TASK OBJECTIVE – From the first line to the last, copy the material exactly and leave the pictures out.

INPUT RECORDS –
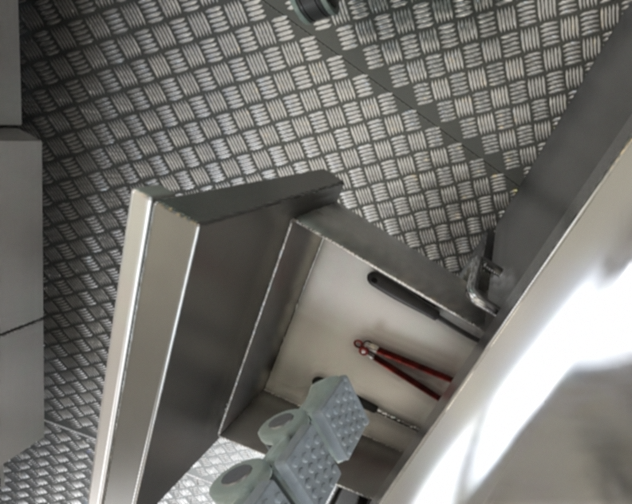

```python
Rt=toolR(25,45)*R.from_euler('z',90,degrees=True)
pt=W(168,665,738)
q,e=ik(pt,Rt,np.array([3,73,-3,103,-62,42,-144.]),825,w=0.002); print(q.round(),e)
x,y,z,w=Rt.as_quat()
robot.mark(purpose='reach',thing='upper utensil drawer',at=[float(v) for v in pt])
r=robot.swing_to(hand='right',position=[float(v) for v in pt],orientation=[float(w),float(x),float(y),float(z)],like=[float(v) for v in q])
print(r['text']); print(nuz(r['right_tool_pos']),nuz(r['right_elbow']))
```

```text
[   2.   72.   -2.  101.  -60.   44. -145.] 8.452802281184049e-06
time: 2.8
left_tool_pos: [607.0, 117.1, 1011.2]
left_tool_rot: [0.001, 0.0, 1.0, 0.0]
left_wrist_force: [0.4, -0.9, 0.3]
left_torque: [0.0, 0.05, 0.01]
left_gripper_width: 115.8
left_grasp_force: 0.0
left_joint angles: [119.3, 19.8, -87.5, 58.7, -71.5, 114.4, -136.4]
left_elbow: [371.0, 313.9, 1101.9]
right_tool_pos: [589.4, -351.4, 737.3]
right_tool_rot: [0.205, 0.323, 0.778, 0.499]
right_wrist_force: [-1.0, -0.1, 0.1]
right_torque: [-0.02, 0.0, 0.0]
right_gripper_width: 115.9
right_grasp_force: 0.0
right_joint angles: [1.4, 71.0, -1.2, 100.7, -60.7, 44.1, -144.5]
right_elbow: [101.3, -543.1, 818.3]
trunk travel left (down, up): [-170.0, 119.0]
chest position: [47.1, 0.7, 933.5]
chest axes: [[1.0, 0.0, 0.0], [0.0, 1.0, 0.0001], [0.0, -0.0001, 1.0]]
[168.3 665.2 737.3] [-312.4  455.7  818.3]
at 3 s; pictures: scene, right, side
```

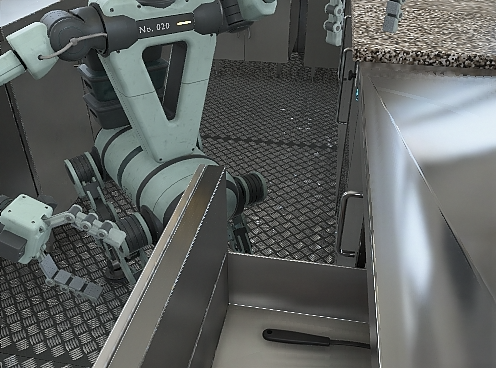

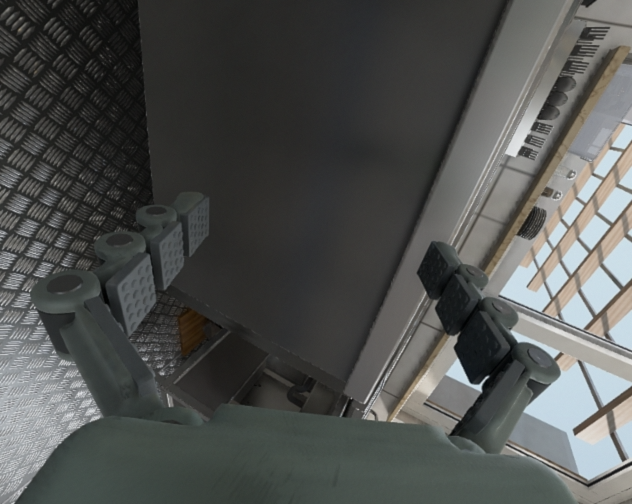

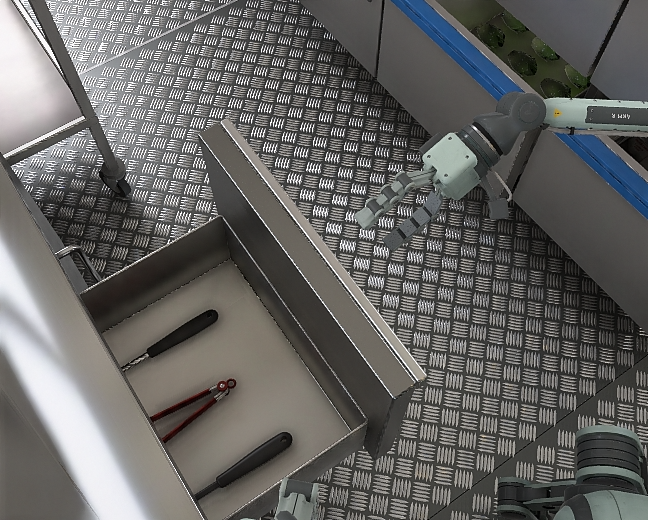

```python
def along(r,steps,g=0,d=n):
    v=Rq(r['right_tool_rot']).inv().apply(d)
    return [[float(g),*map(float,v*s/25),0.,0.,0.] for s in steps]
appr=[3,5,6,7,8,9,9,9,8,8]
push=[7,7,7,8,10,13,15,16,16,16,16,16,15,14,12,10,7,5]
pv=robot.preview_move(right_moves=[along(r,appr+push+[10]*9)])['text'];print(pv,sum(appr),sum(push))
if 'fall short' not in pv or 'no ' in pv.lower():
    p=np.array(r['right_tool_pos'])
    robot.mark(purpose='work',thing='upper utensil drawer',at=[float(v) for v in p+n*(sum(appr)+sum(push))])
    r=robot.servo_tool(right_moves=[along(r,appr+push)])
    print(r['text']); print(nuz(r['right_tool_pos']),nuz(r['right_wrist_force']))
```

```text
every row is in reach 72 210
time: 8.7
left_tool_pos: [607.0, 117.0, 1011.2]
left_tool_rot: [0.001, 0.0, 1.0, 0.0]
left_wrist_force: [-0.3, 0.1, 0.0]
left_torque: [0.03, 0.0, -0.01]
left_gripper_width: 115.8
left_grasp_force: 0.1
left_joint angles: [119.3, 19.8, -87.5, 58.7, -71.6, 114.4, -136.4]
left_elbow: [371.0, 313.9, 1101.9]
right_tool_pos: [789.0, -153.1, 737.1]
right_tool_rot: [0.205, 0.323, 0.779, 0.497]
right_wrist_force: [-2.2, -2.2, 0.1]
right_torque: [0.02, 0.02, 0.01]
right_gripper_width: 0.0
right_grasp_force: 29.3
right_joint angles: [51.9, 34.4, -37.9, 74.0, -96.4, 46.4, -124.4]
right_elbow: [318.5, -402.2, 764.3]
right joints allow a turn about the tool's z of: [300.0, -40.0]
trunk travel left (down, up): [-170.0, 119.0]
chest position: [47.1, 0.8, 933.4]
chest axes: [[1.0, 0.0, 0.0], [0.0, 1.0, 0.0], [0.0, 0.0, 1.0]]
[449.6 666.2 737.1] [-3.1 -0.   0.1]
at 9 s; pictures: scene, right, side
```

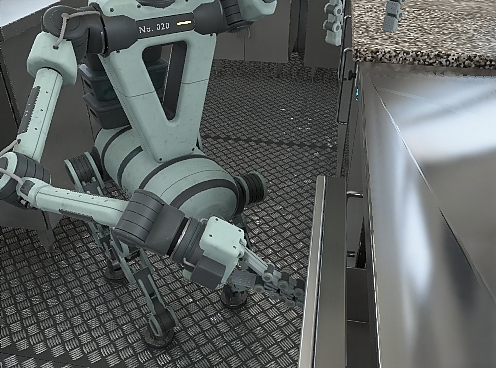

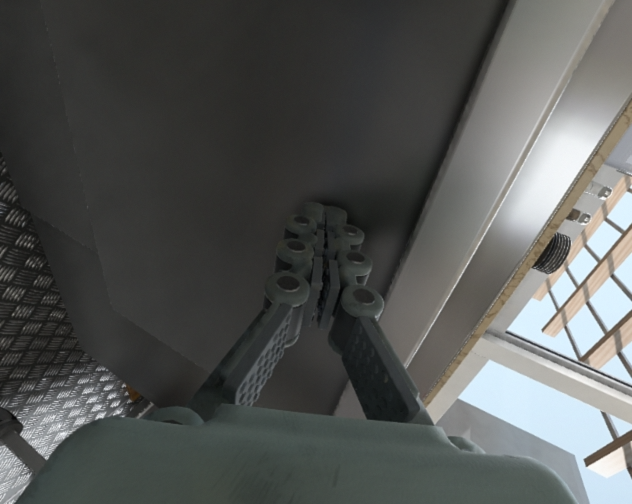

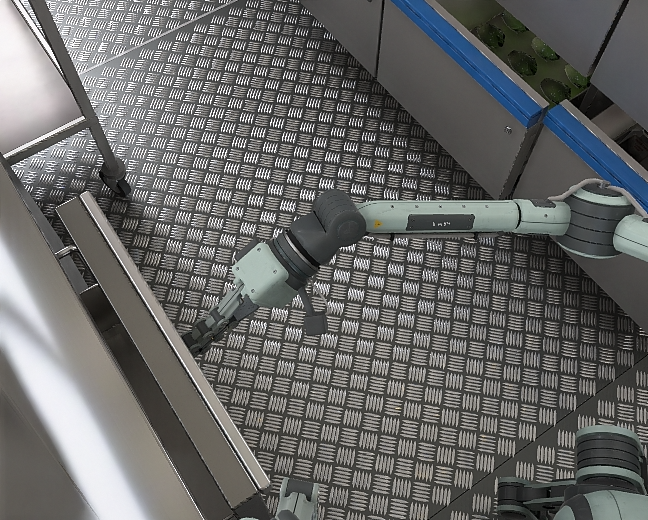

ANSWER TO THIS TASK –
```python
Rt=toolR(25,45)*R.from_euler('z',90,degrees=True)
pt=W(168,665,738)
q,e=ik(pt,Rt,np.array([3,73,-3,103,-62,42,-144.]),825,w=0.002); print(q.round(),e)
x,y,z,w=Rt.as_quat()
robot.mark(purpose='reach',thing='upper utensil drawer',at=[float(v) for v in pt])
r=robot.swing_to(hand='right',position=[float(v) for v in pt],orientation=[float(w),float(x),float(y),float(z)],like=[float(v) for v in q])
print(r['text']); print(nuz(r['right_tool_pos']),nuz(r['right_elbow']))
```

```text
[   2.   72.   -2.  101.  -60.   44. -145.] 8.452802281184049e-06
time: 2.8
left_tool_pos: [607.0, 117.1, 1011.2]
left_tool_rot: [0.001, 0.0, 1.0, 0.0]
left_wrist_force: [0.4, -0.9, 0.3]
left_torque: [0.0, 0.05, 0.01]
left_gripper_width: 115.8
left_grasp_force: 0.0
left_joint angles: [119.3, 19.8, -87.5, 58.7, -71.5, 114.4, -136.4]
left_elbow: [371.0, 313.9, 1101.9]
right_tool_pos: [589.4, -351.4, 737.3]
right_tool_rot: [0.205, 0.323, 0.778, 0.499]
right_wrist_force: [-1.0, -0.1, 0.1]
right_torque: [-0.02, 0.0, 0.0]
right_gripper_width: 115.9
right_grasp_force: 0.0
right_joint angles: [1.4, 71.0, -1.2, 100.7, -60.7, 44.1, -144.5]
right_elbow: [101.3, -543.1, 818.3]
trunk travel left (down, up): [-170.0, 119.0]
chest position: [47.1, 0.7, 933.5]
chest axes: [[1.0, 0.0, 0.0], [0.0, 1.0, 0.0001], [0.0, -0.0001, 1.0]]
[168.3 665.2 737.3] [-312.4  455.7  818.3]
at 3 s; pictures: scene, right, side
```




```python
def along(r,steps,g=0,d=n):
    v=Rq(r['right_tool_rot']).inv().apply(d)
    return [[float(g),*map(float,v*s/25),0.,0.,0.] for s in steps]
appr=[3,5,6,7,8,9,9,9,8,8]
push=[7,7,7,8,10,13,15,16,16,16,16,16,15,14,12,10,7,5]
pv=robot.preview_move(right_moves=[along(r,appr+push+[10]*9)])['text'];print(pv,sum(appr),sum(push))
if 'fall short' not in pv or 'no ' in pv.lower():
    p=np.array(r['right_tool_pos'])
    robot.mark(purpose='work',thing='upper utensil drawer',at=[float(v) for v in p+n*(sum(appr)+sum(push))])
    r=robot.servo_tool(right_moves=[along(r,appr+push)])
    print(r['text']); print(nuz(r['right_tool_pos']),nuz(r['right_wrist_force']))
```

```text
every row is in reach 72 210
time: 8.7
left_tool_pos: [607.0, 117.0, 1011.2]
left_tool_rot: [0.001, 0.0, 1.0, 0.0]
left_wrist_force: [-0.3, 0.1, 0.0]
left_torque: [0.03, 0.0, -0.01]
left_gripper_width: 115.8
left_grasp_force: 0.1
left_joint angles: [119.3, 19.8, -87.5, 58.7, -71.6, 114.4, -136.4]
left_elbow: [371.0, 313.9, 1101.9]
right_tool_pos: [789.0, -153.1, 737.1]
right_tool_rot: [0.205, 0.323, 0.779, 0.497]
right_wrist_force: [-2.2, -2.2, 0.1]
right_torque: [0.02, 0.02, 0.01]
right_gripper_width: 0.0
right_grasp_force: 29.3
right_joint angles: [51.9, 34.4, -37.9, 74.0, -96.4, 46.4, -124.4]
right_elbow: [318.5, -402.2, 764.3]
right joints allow a turn about the tool's z of: [300.0, -40.0]
trunk travel left (down, up): [-170.0, 119.0]
chest position: [47.1, 0.8, 933.4]
chest axes: [[1.0, 0.0, 0.0], [0.0, 1.0, 0.0], [0.0, 0.0, 1.0]]
[449.6 666.2 737.1] [-3.1 -0.   0.1]
at 9 s; pictures: scene, right, side
```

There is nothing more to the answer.